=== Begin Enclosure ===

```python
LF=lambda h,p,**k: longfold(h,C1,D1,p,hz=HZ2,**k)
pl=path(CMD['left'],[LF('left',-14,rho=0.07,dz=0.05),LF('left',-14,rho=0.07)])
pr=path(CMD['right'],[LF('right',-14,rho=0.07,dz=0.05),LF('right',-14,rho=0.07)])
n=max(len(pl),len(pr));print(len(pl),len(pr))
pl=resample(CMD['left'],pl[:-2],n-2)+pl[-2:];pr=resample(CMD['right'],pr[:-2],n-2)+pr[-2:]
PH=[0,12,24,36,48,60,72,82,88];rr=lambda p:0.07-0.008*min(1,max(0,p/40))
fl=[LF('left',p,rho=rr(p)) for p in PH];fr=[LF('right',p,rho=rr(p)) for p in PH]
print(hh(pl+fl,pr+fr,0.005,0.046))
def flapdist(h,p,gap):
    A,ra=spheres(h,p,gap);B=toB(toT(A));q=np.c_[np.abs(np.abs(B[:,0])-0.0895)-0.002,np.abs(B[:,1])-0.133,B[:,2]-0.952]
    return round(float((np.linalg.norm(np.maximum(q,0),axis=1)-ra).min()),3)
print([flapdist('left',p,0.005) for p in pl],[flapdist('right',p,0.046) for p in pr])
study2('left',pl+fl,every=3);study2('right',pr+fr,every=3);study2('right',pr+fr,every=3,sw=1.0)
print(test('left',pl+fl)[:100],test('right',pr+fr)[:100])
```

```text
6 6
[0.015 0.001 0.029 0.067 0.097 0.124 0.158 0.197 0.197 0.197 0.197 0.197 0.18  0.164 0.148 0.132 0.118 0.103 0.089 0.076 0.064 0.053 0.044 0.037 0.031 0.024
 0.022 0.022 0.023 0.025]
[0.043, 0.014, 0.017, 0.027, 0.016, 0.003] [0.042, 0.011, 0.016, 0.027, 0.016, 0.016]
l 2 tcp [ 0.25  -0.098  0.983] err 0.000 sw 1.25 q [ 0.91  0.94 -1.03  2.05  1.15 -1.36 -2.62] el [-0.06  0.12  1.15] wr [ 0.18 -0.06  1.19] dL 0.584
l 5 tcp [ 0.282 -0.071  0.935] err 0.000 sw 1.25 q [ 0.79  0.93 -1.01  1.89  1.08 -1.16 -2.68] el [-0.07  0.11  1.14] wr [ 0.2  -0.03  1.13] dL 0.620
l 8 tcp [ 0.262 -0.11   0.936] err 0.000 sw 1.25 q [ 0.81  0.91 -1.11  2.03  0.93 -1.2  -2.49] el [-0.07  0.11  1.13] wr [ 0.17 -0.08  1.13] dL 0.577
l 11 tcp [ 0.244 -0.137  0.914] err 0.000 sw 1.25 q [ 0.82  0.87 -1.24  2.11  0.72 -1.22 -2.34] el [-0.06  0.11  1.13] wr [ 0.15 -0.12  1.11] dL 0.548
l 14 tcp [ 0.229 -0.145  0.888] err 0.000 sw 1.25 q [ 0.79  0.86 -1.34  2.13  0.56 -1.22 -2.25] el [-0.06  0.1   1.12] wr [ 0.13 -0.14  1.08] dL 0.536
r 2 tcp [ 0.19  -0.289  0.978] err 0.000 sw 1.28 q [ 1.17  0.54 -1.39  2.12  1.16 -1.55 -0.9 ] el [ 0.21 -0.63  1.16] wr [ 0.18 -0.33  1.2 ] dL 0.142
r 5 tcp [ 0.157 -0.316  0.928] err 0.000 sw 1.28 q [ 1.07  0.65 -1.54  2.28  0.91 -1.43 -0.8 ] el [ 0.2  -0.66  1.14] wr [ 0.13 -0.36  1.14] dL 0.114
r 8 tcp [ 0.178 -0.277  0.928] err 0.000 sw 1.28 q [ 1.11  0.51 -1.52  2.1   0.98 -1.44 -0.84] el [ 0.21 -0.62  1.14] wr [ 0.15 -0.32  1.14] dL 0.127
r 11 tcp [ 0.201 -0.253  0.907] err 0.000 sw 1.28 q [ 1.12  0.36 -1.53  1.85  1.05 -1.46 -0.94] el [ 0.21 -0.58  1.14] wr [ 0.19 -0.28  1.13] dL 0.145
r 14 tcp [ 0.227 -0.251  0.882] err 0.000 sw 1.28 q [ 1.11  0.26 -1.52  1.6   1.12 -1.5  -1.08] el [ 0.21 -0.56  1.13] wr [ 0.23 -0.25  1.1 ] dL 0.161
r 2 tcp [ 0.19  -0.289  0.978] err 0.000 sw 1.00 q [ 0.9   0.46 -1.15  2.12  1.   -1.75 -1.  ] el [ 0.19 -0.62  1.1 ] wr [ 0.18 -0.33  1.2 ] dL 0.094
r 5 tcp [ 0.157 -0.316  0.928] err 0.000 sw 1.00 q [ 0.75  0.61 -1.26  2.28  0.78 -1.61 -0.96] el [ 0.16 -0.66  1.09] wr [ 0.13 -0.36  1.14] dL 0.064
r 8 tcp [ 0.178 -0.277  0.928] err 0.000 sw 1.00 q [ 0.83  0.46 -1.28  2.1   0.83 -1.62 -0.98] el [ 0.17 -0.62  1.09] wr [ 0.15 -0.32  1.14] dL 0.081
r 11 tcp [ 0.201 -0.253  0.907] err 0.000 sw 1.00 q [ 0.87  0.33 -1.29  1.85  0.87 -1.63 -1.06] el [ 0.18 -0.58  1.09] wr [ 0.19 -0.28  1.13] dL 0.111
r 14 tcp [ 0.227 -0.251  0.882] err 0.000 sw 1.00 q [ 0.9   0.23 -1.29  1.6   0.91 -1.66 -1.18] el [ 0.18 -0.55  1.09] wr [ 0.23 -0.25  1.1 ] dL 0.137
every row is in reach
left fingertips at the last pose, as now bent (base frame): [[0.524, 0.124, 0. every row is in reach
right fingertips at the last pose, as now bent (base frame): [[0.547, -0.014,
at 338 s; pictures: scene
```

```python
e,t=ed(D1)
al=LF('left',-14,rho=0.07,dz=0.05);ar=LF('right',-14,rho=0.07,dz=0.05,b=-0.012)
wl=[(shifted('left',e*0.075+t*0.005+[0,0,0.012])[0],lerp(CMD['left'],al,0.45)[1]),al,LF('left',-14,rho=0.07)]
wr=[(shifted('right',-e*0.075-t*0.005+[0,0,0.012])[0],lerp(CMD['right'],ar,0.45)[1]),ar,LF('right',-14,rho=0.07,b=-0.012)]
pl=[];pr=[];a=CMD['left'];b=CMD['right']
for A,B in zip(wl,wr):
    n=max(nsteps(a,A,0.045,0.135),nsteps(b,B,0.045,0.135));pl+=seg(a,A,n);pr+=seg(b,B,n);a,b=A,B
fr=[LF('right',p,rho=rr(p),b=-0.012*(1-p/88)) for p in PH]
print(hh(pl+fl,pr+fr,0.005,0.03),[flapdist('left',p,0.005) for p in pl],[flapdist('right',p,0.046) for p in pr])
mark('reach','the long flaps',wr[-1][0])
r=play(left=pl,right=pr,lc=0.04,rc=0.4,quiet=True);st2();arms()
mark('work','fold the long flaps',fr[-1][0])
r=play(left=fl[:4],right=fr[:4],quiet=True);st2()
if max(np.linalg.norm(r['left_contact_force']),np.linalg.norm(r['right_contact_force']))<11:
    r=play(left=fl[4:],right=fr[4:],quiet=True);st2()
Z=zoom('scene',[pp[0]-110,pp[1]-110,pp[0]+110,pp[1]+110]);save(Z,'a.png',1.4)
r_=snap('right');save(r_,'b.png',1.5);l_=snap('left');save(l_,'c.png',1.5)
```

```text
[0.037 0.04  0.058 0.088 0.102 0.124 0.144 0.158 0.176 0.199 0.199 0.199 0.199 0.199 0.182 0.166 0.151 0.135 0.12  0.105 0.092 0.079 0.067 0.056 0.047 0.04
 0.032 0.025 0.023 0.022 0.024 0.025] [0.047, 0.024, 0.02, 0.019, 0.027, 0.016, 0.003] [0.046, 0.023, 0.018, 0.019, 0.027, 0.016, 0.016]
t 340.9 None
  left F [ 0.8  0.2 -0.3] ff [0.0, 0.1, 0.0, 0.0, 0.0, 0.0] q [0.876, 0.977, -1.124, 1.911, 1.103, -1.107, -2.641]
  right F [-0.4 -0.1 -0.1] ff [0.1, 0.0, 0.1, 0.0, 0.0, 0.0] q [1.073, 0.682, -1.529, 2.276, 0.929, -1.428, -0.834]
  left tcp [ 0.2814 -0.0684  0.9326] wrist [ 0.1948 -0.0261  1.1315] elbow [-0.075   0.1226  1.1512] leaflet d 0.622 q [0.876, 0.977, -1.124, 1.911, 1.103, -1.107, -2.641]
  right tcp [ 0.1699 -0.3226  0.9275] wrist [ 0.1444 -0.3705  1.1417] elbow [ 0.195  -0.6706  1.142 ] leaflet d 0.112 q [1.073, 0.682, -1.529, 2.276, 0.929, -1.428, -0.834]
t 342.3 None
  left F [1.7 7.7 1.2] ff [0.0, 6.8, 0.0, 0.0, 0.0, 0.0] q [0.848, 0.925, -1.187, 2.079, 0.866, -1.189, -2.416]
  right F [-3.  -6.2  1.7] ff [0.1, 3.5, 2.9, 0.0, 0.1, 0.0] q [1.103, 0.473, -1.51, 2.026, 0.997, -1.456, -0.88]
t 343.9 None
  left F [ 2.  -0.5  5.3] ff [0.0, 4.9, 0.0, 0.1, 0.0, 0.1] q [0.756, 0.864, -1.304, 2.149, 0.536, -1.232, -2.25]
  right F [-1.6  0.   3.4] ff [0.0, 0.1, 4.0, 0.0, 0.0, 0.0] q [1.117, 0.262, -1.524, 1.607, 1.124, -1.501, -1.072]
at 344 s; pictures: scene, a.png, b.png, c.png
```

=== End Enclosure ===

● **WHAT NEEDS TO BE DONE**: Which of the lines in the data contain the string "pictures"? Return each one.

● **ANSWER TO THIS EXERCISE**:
at 338 s; pictures: scene
at 344 s; pictures: scene, a.png, b.png, c.png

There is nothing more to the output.